Ciudad de México.- El Servicio de Administración Tributaria (SAT) y la Presidencia de la República rechazaron categóricamente la existencia de cualquier pacto con el Grupo Salinas para resolver sus adeudos fiscales multimillonarios, que superan los 74 mil millones de pesos y datan de hace más de 17 años. En una conferencia matutina cargada de tensiones, el director del SAT, Antonio Martínez Dagnino, y la presidenta Claudia Sheinbaum acusaron al conglomerado de Ricardo Salinas Pliego de «faltar a la verdad» al difundir una carta que alega negociaciones incumplidas durante la administración anterior de Andrés Manuel López Obrador. «Si quieren pagar, que paguen hoy mismo», enfatizó Sheinbaum, al tiempo que aclaraba que no se requiere mesa de diálogo ni validación especial para saldar la deuda, cuya mayor parte —48 mil millones— pende de una resolución en la Suprema Corte de Justicia de la Nación (SCJN).
Martínez Dagnino, visiblemente firme en su intervención durante la mañanera, desmontó punto por punto las afirmaciones del Grupo Salinas, que en un documento público del 21 de octubre de 2024 —replicado recientemente en redes sociales— insistía en un supuesto acuerdo fallido con Arturo Medina, exprocurador fiscal. «Es falso que en la administración pasada se haya llegado a un entendimiento con este grupo respecto a los adeudos desde 2008 hasta 2013», declaró el funcionario, subrayando que, aunque se realizaron mesas técnicas con representantes del consorcio, «nunca se acordó un monto ni una ruta de solución». Agregó que el grupo siempre disputó la cuantía determinada por el SAT, sosteniendo que su deuda era inferior, pero «no existe un documento firmado» que respalde sus reclamos.
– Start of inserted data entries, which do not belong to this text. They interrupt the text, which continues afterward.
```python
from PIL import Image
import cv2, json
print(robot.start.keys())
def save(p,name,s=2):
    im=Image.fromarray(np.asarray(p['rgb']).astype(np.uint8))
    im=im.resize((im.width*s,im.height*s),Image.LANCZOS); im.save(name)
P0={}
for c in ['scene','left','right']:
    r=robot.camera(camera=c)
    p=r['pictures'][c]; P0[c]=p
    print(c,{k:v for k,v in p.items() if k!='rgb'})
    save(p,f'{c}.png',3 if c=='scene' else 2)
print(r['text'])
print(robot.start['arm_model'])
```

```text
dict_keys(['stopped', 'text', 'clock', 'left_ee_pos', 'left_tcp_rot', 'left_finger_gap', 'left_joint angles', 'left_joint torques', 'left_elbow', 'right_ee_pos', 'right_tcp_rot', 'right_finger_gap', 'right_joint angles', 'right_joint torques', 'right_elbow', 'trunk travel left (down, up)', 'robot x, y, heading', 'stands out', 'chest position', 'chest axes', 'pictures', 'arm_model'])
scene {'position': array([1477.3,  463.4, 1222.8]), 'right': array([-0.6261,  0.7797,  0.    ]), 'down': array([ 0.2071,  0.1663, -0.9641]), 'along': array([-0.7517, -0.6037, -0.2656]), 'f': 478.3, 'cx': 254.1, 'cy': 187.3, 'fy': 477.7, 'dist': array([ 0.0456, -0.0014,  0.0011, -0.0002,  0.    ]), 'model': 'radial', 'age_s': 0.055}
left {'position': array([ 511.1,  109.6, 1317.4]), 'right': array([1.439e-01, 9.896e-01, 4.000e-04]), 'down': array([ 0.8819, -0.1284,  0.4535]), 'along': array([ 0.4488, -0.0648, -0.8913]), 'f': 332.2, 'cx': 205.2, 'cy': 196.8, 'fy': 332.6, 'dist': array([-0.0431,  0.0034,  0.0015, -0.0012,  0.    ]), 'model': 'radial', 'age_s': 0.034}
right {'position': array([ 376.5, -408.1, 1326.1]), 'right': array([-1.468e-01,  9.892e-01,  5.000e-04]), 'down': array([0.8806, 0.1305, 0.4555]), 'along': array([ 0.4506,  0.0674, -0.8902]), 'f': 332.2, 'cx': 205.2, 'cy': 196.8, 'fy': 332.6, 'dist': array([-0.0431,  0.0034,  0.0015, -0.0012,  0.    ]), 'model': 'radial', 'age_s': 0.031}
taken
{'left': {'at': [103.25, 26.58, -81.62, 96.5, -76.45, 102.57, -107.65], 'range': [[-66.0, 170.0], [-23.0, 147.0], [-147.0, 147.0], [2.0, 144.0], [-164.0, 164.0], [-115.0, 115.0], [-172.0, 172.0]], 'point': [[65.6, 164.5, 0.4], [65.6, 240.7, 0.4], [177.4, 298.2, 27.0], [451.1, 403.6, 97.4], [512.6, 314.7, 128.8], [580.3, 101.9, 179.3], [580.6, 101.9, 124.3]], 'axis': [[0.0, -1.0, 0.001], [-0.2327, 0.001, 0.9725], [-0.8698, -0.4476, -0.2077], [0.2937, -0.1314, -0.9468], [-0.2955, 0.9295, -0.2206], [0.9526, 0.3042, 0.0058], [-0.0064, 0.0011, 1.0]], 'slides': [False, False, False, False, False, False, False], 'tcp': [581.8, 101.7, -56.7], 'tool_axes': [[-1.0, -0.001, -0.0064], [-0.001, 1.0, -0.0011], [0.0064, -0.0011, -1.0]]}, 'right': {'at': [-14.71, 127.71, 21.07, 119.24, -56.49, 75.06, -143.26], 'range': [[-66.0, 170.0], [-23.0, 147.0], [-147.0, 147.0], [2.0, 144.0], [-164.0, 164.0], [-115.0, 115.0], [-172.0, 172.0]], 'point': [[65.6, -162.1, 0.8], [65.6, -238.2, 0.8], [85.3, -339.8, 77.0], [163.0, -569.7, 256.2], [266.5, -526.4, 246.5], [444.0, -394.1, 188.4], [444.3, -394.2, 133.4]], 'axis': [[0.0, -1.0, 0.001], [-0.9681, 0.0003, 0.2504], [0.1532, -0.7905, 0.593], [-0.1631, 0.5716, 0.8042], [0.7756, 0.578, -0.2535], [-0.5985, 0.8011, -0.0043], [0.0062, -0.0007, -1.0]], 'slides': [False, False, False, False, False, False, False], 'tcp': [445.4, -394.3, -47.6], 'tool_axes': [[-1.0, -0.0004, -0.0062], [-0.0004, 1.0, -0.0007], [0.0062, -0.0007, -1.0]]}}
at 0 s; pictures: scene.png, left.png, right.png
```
El director recordó instrucciones explícitas de López Obrador: cualquier arreglo debía ceñirse a la ley, sin condonaciones de impuestos —solo reducciones en recargos aplicables a cualquier contribuyente— y requería validación judicial, paso que jamás se concretó. Sobre el pago de 2 mil 700 millones de pesos que el grupo presume como cumplimiento, Martínez Dagnino lo catalogó como irrelevante: «Correspondía a otro juicio de años previos, sin conexión con los adeudos en disputa». Esta precisión busca cortar de tajo las narrativas que, según el SAT, buscan dilatar procesos mediante recursos legales sucesivos.
Sheinbaum: «No se necesita acuerdo, solo una línea de captura»
La presidenta Claudia Sheinbaum elevó el tono al referirse directamente a la carta exhibida por Salinas Pliego, quien en un concierto masivo la semana pasada prometió saldar la deuda «en menos de diez días». «Nunca se llegó a ningún acuerdo, y si hubieran querido pagar, lo hubieran hecho desde entonces», replicó Sheinbaum, con un matiz de ironía que resonó en el Salón Tesorería del Palacio Nacional. Insistió en que los trámites son simples: «Soliciten a su contador la línea de captura y paguen a partir de hoy, sin reuniones ni mesas técnicas». La mandataria enmarca la aclaración como un deber de transparencia, para contrarrestar «falta de verdad» que genera confusión pública, y reiteró que las deducciones fiscales están reguladas en el Código Fiscal de la Federación, iguales para todos, sin privilegios ni excepciones.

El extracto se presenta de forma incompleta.